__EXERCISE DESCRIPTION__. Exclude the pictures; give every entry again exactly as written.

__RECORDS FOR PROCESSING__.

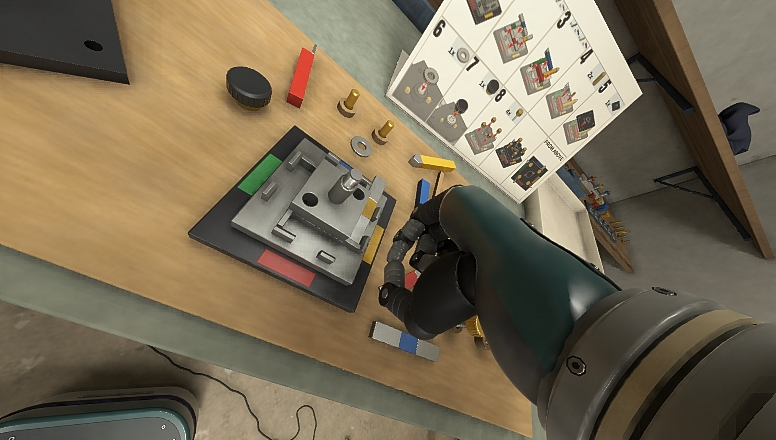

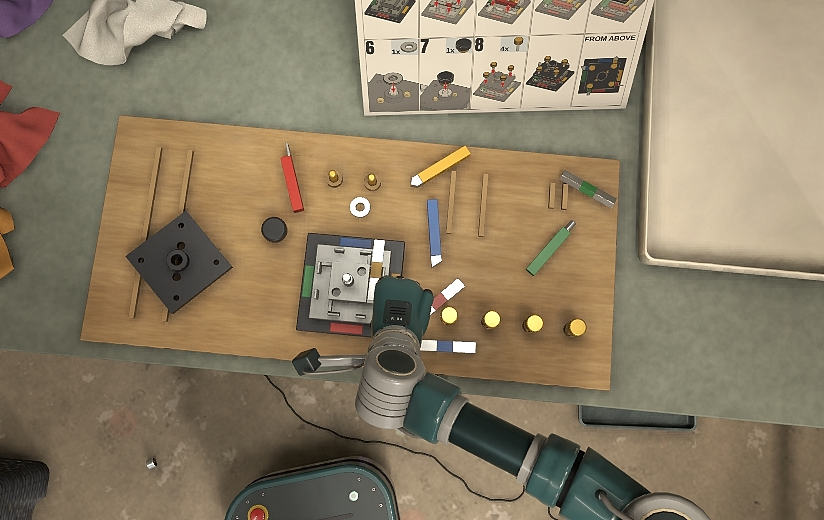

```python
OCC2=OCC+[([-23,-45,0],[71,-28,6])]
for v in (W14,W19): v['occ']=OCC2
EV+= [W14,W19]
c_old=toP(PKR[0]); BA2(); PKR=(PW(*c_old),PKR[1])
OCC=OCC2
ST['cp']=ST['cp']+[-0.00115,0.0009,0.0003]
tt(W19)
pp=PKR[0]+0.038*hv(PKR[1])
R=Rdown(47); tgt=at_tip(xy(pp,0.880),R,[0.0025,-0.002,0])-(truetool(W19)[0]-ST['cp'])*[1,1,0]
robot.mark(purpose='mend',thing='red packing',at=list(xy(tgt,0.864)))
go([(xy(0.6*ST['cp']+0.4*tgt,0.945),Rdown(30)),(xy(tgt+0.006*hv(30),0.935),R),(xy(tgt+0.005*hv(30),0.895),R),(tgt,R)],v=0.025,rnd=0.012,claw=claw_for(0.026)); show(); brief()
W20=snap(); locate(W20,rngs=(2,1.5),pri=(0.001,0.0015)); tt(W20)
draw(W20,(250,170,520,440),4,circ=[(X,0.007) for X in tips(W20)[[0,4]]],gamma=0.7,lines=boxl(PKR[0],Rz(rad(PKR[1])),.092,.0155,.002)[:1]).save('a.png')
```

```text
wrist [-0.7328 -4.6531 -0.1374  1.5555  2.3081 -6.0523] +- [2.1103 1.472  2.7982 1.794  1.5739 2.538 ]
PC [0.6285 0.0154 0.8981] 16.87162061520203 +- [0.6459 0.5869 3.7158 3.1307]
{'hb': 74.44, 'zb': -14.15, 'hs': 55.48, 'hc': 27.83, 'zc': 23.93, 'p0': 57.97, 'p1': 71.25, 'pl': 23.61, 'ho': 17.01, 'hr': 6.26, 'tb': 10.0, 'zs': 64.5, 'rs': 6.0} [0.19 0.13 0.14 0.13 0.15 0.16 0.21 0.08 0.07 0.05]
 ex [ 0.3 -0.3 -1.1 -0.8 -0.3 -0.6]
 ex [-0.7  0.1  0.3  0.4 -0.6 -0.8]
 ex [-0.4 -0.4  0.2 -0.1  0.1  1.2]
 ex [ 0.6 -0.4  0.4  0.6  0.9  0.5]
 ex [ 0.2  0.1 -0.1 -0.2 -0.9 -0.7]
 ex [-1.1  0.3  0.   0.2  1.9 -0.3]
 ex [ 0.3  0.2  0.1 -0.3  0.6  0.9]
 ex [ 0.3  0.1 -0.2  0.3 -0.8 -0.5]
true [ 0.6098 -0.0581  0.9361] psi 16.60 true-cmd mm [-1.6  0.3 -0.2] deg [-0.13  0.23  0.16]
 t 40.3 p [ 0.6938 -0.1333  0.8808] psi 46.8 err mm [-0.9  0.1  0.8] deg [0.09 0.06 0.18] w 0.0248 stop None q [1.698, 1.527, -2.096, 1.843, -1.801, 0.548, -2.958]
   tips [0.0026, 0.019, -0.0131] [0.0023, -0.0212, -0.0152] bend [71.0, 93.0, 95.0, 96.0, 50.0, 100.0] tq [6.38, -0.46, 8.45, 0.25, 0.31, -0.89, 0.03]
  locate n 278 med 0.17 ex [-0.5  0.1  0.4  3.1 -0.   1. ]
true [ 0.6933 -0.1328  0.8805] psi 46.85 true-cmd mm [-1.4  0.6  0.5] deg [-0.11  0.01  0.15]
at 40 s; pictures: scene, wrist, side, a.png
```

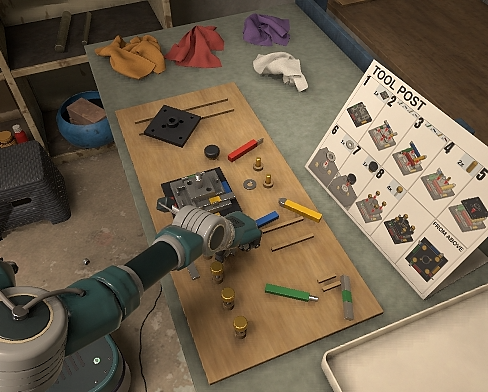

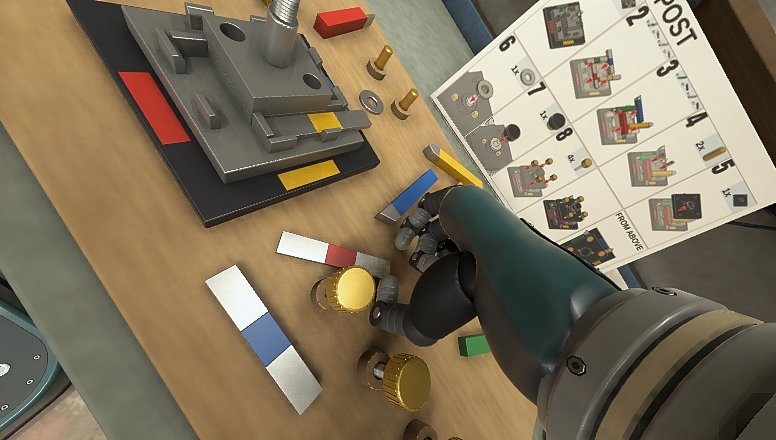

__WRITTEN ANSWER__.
```python
OCC2=OCC+[([-23,-45,0],[71,-28,6])]
for v in (W14,W19): v['occ']=OCC2
EV+= [W14,W19]
c_old=toP(PKR[0]); BA2(); PKR=(PW(*c_old),PKR[1])
OCC=OCC2
ST['cp']=ST['cp']+[-0.00115,0.0009,0.0003]
tt(W19)
pp=PKR[0]+0.038*hv(PKR[1])
R=Rdown(47); tgt=at_tip(xy(pp,0.880),R,[0.0025,-0.002,0])-(truetool(W19)[0]-ST['cp'])*[1,1,0]
robot.mark(purpose='mend',thing='red packing',at=list(xy(tgt,0.864)))
go([(xy(0.6*ST['cp']+0.4*tgt,0.945),Rdown(30)),(xy(tgt+0.006*hv(30),0.935),R),(xy(tgt+0.005*hv(30),0.895),R),(tgt,R)],v=0.025,rnd=0.012,claw=claw_for(0.026)); show(); brief()
W20=snap(); locate(W20,rngs=(2,1.5),pri=(0.001,0.0015)); tt(W20)
draw(W20,(250,170,520,440),4,circ=[(X,0.007) for X in tips(W20)[[0,4]]],gamma=0.7,lines=boxl(PKR[0],Rz(rad(PKR[1])),.092,.0155,.002)[:1]).save('a.png')
```

```text
wrist [-0.7328 -4.6531 -0.1374  1.5555  2.3081 -6.0523] +- [2.1103 1.472  2.7982 1.794  1.5739 2.538 ]
PC [0.6285 0.0154 0.8981] 16.87162061520203 +- [0.6459 0.5869 3.7158 3.1307]
{'hb': 74.44, 'zb': -14.15, 'hs': 55.48, 'hc': 27.83, 'zc': 23.93, 'p0': 57.97, 'p1': 71.25, 'pl': 23.61, 'ho': 17.01, 'hr': 6.26, 'tb': 10.0, 'zs': 64.5, 'rs': 6.0} [0.19 0.13 0.14 0.13 0.15 0.16 0.21 0.08 0.07 0.05]
 ex [ 0.3 -0.3 -1.1 -0.8 -0.3 -0.6]
 ex [-0.7  0.1  0.3  0.4 -0.6 -0.8]
 ex [-0.4 -0.4  0.2 -0.1  0.1  1.2]
 ex [ 0.6 -0.4  0.4  0.6  0.9  0.5]
 ex [ 0.2  0.1 -0.1 -0.2 -0.9 -0.7]
 ex [-1.1  0.3  0.   0.2  1.9 -0.3]
 ex [ 0.3  0.2  0.1 -0.3  0.6  0.9]
 ex [ 0.3  0.1 -0.2  0.3 -0.8 -0.5]
true [ 0.6098 -0.0581  0.9361] psi 16.60 true-cmd mm [-1.6  0.3 -0.2] deg [-0.13  0.23  0.16]
 t 40.3 p [ 0.6938 -0.1333  0.8808] psi 46.8 err mm [-0.9  0.1  0.8] deg [0.09 0.06 0.18] w 0.0248 stop None q [1.698, 1.527, -2.096, 1.843, -1.801, 0.548, -2.958]
   tips [0.0026, 0.019, -0.0131] [0.0023, -0.0212, -0.0152] bend [71.0, 93.0, 95.0, 96.0, 50.0, 100.0] tq [6.38, -0.46, 8.45, 0.25, 0.31, -0.89, 0.03]
  locate n 278 med 0.17 ex [-0.5  0.1  0.4  3.1 -0.   1. ]
true [ 0.6933 -0.1328  0.8805] psi 46.85 true-cmd mm [-1.4  0.6  0.5] deg [-0.11  0.01  0.15]
at 40 s; pictures: scene, wrist, side, a.png
```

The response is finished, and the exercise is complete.